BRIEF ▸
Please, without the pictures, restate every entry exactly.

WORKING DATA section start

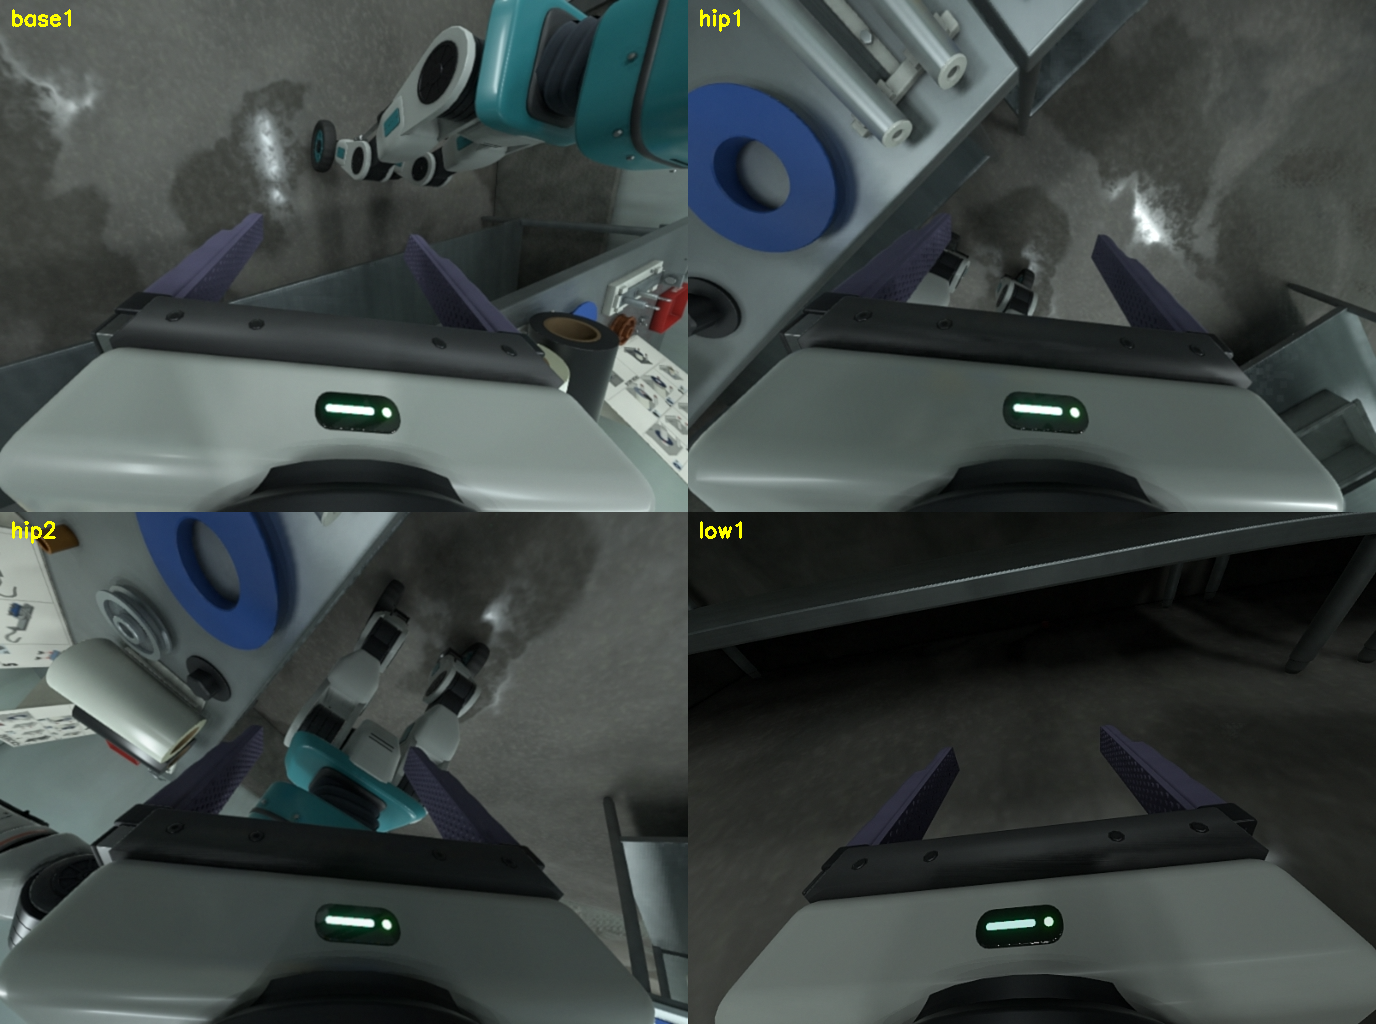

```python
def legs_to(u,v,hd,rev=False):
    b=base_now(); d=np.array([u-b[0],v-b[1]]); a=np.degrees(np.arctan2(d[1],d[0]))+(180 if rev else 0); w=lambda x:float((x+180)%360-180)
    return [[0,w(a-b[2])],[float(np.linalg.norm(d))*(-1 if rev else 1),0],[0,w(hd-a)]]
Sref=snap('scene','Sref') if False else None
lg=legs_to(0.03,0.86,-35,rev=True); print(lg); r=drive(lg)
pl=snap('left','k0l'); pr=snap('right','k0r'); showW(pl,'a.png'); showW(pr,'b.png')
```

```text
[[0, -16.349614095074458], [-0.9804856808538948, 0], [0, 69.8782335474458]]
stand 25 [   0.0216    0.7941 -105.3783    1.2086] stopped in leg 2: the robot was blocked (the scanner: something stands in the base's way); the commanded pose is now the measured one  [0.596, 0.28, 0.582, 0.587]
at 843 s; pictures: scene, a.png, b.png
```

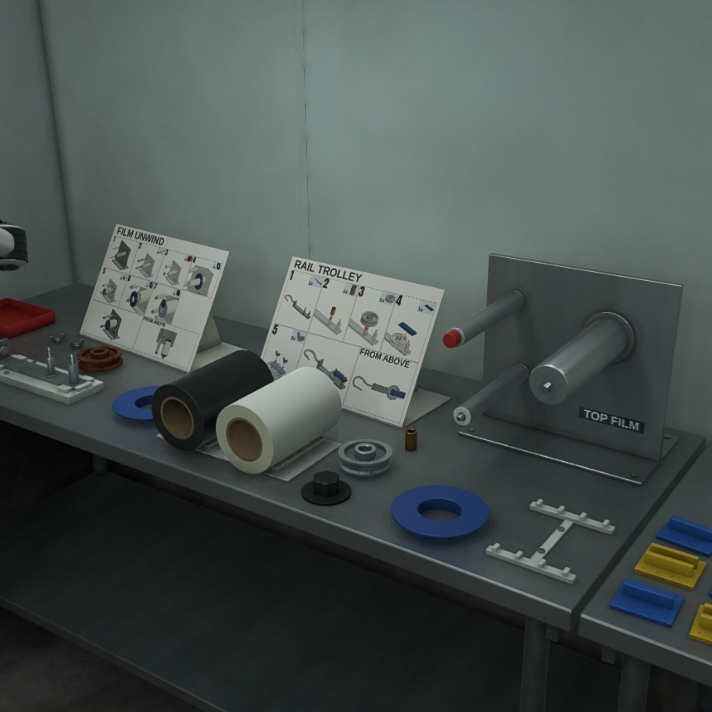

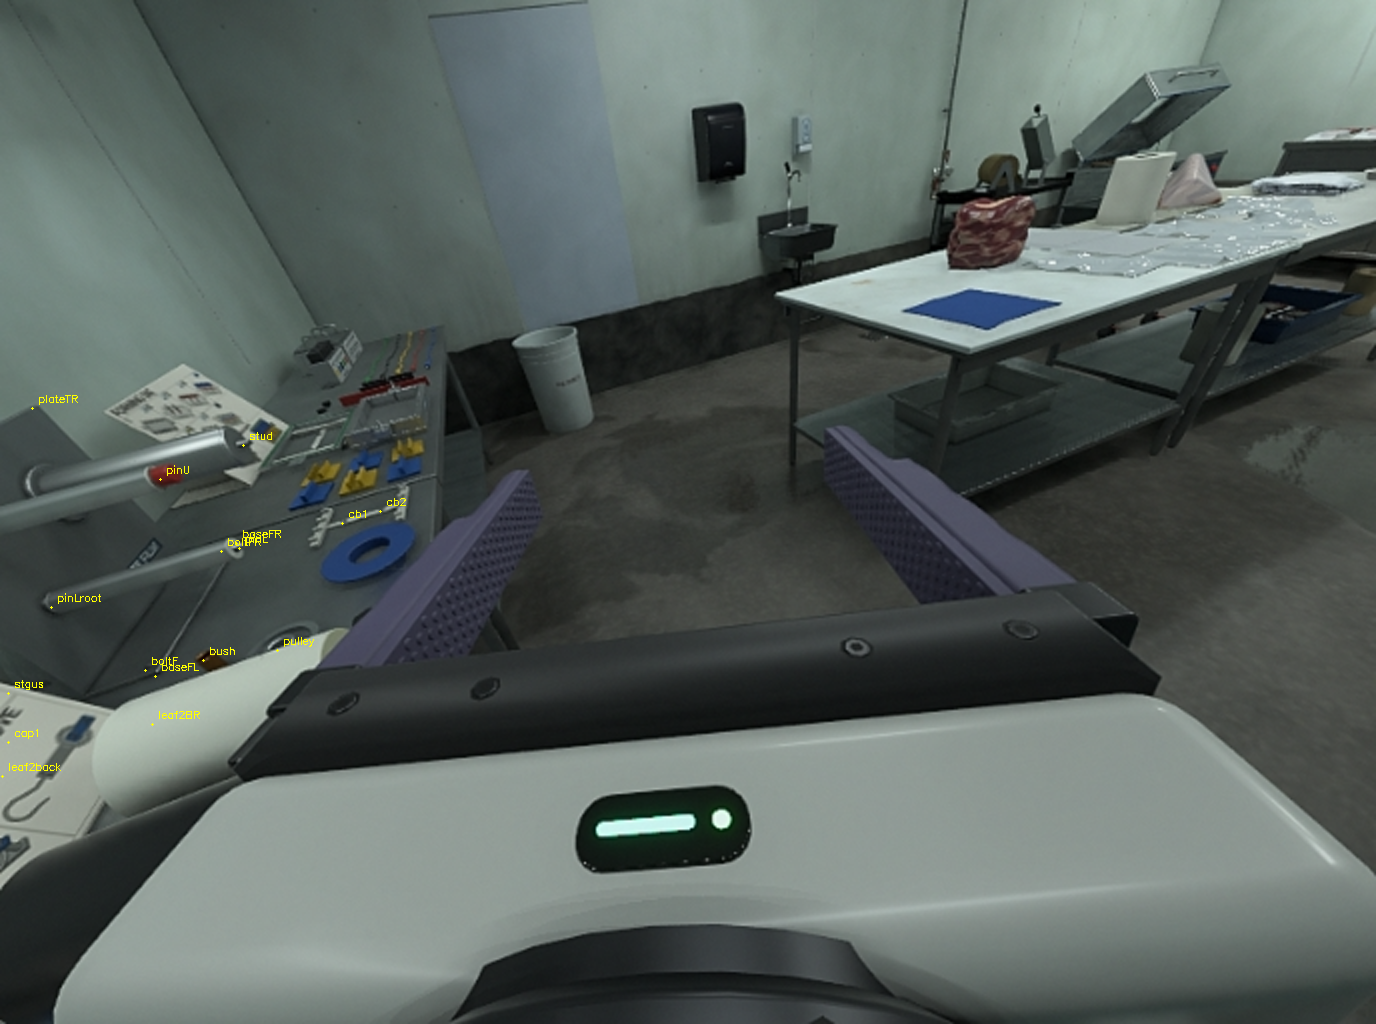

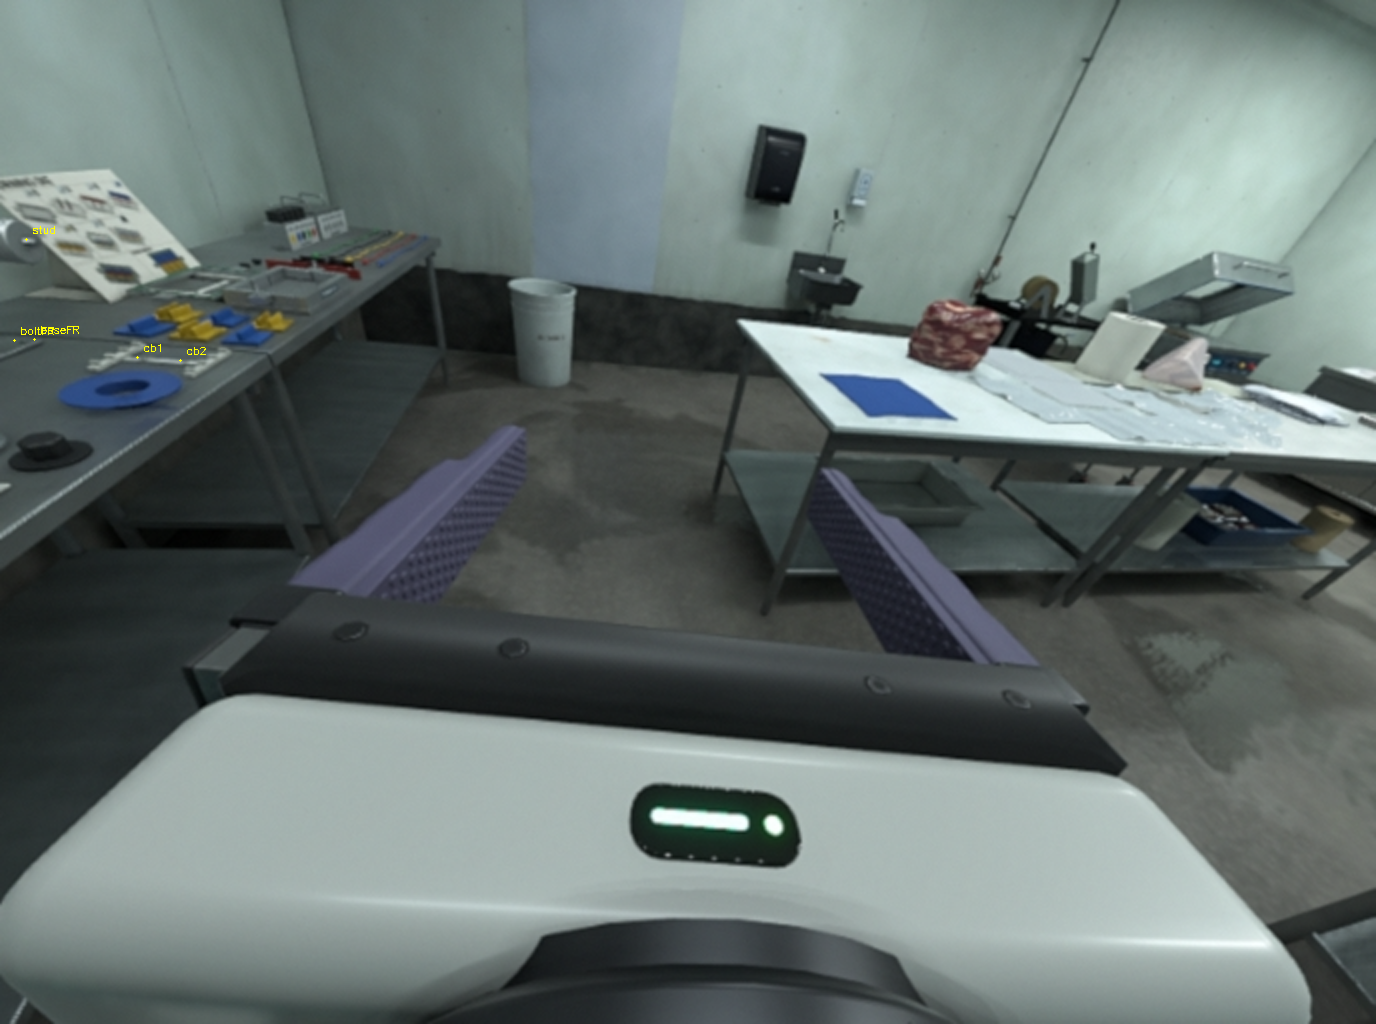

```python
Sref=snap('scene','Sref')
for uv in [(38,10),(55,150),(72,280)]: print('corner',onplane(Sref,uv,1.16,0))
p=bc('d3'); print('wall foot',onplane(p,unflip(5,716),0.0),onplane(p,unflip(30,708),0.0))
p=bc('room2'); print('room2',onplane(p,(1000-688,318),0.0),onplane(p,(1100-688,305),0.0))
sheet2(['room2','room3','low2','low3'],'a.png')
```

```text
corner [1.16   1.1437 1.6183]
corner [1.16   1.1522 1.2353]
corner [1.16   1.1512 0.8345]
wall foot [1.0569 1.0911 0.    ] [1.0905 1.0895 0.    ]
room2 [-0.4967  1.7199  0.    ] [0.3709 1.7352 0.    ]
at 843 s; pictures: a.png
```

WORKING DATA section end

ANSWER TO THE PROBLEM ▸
```python
def legs_to(u,v,hd,rev=False):
    b=base_now(); d=np.array([u-b[0],v-b[1]]); a=np.degrees(np.arctan2(d[1],d[0]))+(180 if rev else 0); w=lambda x:float((x+180)%360-180)
    return [[0,w(a-b[2])],[float(np.linalg.norm(d))*(-1 if rev else 1),0],[0,w(hd-a)]]
Sref=snap('scene','Sref') if False else None
lg=legs_to(0.03,0.86,-35,rev=True); print(lg); r=drive(lg)
pl=snap('left','k0l'); pr=snap('right','k0r'); showW(pl,'a.png'); showW(pr,'b.png')
```

```text
[[0, -16.349614095074458], [-0.9804856808538948, 0], [0, 69.8782335474458]]
stand 25 [   0.0216    0.7941 -105.3783    1.2086] stopped in leg 2: the robot was blocked (the scanner: something stands in the base's way); the commanded pose is now the measured one  [0.596, 0.28, 0.582, 0.587]
at 843 s; pictures: scene, a.png, b.png
```




```python
Sref=snap('scene','Sref')
for uv in [(38,10),(55,150),(72,280)]: print('corner',onplane(Sref,uv,1.16,0))
p=bc('d3'); print('wall foot',onplane(p,unflip(5,716),0.0),onplane(p,unflip(30,708),0.0))
p=bc('room2'); print('room2',onplane(p,(1000-688,318),0.0),onplane(p,(1100-688,305),0.0))
sheet2(['room2','room3','low2','low3'],'a.png')
```

```text
corner [1.16   1.1437 1.6183]
corner [1.16   1.1522 1.2353]
corner [1.16   1.1512 0.8345]
wall foot [1.0569 1.0911 0.    ] [1.0905 1.0895 0.    ]
room2 [-0.4967  1.7199  0.    ] [0.3709 1.7352 0.    ]
at 843 s; pictures: a.png
```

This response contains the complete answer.